School of Human and Biomedical Sciences, University of Canberra
KINEMAGES is an ancillary product for the textbook "Biochemistry" by Donald and Judith Voet, 1995.
In biochemistry, structure is intimately connected to function and students often experience trouble imagining the 3-dimensional structures of molecules. The program KINEMAGES enables the user to interact with the 3-D shape of biochemical molecules. These include general secondary and tertiary protein structures, specific proteins such as haemoglobin and myoglobin, serine proteases and phosphofructokinase and also DNA, RNA and DNA-protein complexes. There are 22 separate presentations included in the package.
The program fits onto one 3.5" floppy disk and unzips to fill approximately 6Mb of hard drive space. The program contains both the interactive image files and extensive notes in text files. These notes can be accessed on screen during molecule manipulation and also printed out for easier reading.
The program can be used as a self-paced tutoring tool by individual students or as an aid in lectures or tutorials where the images can be projected and manipulated in response to teaching needs and student questions. The images are easy to manipulate with movement of the mouse pointer. Also parts of the images can be switched on and off to improve clarity. Interesting examples of this are addition and removal of BPG to the haemoglobin tetramer and the conformation changes associated with the binding of ADP to phosphofructokinase. Several different pre-set views are provided in addition to the infinite variety of views that can be generated by the click of a mouse.
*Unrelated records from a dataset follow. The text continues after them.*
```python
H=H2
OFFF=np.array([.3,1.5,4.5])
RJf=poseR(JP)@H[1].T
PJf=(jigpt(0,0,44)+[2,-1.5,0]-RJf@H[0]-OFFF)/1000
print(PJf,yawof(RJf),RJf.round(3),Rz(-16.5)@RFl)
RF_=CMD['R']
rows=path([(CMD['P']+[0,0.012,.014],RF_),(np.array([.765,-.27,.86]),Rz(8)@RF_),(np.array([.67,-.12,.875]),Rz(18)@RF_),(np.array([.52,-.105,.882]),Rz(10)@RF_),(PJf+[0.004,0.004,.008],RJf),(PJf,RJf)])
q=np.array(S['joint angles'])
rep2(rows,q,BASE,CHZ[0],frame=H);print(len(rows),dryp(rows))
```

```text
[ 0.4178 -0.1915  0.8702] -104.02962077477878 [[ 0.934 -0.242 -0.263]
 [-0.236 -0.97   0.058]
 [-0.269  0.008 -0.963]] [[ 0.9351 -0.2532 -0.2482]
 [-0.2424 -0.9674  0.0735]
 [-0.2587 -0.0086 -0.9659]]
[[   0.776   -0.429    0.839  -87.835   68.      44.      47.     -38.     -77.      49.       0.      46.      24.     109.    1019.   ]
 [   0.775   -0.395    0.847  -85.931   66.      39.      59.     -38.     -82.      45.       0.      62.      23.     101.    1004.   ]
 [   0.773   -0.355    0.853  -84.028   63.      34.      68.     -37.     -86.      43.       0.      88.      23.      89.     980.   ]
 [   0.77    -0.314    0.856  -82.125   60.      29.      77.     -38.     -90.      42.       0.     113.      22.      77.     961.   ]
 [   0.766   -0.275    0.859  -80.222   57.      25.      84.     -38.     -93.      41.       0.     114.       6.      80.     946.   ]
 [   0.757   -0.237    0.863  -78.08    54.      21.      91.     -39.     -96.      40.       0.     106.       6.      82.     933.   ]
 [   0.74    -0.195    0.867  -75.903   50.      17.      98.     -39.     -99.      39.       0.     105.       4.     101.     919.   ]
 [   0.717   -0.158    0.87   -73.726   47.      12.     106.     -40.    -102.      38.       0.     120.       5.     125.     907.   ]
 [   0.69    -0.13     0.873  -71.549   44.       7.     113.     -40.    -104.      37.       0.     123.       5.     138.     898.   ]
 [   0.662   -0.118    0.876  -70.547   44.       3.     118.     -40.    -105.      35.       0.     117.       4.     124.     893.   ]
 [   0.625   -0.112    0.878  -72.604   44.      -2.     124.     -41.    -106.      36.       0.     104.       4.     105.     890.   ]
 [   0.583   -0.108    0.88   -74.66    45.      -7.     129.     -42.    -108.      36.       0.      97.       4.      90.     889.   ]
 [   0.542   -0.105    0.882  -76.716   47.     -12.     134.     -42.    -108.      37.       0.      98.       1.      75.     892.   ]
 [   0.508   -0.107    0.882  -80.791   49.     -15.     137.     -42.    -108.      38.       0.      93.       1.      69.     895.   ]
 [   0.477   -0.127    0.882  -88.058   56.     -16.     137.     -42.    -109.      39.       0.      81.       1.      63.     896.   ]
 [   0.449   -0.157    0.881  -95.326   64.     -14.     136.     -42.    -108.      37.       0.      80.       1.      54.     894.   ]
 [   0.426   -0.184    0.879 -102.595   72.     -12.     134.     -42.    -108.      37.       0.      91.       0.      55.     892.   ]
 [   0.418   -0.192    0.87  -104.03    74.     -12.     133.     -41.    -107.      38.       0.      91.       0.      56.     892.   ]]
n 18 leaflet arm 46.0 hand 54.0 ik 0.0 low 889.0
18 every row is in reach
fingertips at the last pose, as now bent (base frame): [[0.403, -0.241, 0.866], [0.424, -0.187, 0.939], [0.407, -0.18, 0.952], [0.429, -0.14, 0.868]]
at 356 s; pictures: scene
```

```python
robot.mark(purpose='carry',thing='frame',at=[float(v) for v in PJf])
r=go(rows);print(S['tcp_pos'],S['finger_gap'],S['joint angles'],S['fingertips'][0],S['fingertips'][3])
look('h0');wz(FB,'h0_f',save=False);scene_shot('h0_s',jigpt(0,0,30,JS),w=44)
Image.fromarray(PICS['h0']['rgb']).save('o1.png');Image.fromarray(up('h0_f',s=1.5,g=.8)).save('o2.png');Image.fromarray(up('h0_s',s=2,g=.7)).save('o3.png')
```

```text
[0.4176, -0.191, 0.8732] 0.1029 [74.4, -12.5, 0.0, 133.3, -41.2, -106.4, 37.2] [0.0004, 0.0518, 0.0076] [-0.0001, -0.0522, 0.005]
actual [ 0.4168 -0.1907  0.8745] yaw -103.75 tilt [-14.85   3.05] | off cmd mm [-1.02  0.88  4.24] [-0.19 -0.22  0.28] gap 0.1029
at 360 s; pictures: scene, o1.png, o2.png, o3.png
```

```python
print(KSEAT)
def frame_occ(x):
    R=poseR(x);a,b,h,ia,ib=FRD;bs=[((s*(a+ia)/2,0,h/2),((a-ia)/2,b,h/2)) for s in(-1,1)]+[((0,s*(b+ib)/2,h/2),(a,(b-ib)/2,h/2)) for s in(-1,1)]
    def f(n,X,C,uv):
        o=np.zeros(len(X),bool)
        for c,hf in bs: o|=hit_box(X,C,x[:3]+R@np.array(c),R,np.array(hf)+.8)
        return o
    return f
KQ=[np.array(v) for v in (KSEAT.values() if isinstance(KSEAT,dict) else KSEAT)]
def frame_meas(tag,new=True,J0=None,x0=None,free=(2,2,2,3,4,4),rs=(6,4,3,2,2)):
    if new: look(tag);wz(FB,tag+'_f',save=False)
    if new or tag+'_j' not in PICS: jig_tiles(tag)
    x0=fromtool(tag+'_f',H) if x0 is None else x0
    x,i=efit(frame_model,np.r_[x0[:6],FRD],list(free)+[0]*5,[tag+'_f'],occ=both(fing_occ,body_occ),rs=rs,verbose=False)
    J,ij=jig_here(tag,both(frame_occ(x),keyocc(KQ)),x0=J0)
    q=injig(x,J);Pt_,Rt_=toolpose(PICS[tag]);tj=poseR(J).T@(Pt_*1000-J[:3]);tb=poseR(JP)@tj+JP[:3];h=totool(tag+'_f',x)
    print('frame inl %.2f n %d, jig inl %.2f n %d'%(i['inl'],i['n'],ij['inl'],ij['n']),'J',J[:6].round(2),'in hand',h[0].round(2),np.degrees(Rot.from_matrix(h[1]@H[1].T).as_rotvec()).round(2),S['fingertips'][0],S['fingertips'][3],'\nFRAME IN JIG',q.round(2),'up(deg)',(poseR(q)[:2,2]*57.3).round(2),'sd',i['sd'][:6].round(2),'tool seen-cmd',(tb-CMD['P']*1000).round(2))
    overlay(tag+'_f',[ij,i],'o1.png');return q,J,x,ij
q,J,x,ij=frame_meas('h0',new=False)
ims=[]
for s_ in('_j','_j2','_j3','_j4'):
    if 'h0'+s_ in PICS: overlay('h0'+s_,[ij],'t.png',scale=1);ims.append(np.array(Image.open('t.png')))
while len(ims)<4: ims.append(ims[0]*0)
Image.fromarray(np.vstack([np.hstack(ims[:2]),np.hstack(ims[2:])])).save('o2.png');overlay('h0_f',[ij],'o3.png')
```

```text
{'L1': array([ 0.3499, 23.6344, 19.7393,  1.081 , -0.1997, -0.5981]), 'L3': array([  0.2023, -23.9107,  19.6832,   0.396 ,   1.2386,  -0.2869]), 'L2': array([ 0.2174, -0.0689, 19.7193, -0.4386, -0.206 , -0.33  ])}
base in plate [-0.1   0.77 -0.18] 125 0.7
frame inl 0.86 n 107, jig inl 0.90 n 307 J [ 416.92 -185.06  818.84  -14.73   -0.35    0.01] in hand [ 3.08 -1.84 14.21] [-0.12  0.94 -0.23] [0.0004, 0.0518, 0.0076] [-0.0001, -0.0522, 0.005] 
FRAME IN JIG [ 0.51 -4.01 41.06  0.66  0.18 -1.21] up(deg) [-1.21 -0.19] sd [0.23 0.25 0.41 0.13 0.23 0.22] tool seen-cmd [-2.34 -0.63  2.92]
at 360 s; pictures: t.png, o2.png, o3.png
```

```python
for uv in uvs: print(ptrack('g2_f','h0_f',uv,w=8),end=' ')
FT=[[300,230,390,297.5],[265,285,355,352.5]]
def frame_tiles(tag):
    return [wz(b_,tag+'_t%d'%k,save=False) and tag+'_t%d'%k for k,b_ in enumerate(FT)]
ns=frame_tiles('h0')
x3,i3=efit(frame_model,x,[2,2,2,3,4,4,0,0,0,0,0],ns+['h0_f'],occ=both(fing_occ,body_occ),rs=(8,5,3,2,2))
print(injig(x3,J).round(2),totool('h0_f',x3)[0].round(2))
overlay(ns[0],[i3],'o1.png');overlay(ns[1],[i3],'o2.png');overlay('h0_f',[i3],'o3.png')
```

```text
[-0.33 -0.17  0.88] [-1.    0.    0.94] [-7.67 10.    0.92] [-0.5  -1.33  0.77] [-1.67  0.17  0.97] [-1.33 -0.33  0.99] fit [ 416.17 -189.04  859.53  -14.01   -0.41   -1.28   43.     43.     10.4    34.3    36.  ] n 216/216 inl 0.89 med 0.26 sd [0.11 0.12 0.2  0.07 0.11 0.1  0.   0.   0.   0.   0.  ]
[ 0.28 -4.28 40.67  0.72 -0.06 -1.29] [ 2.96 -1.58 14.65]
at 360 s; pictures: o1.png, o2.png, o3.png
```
The accompanying notes would provide adequate support for a knowledgeable student using the program unaided. However a student coming to these structures and notes without a prior familiarity with the relevant theory might find the presentation confusing, if not down right alarming. The notes have the advantage of referring to the figures in the textbook that are attempting to explain the same concept on the flat page. This provides an opportunity to learn to better understand the flat page representations.
A representative from Jacaranda Wiley, the Australian supplier, informed me that the disk may be purchased separately, or packaged with the textbook "Biochemistry" by Donald and Judith Voet. Also if the book is adopted, the software is supplied free and can be used without a site license within the institution for those enrolled students, which makes an attractive offer.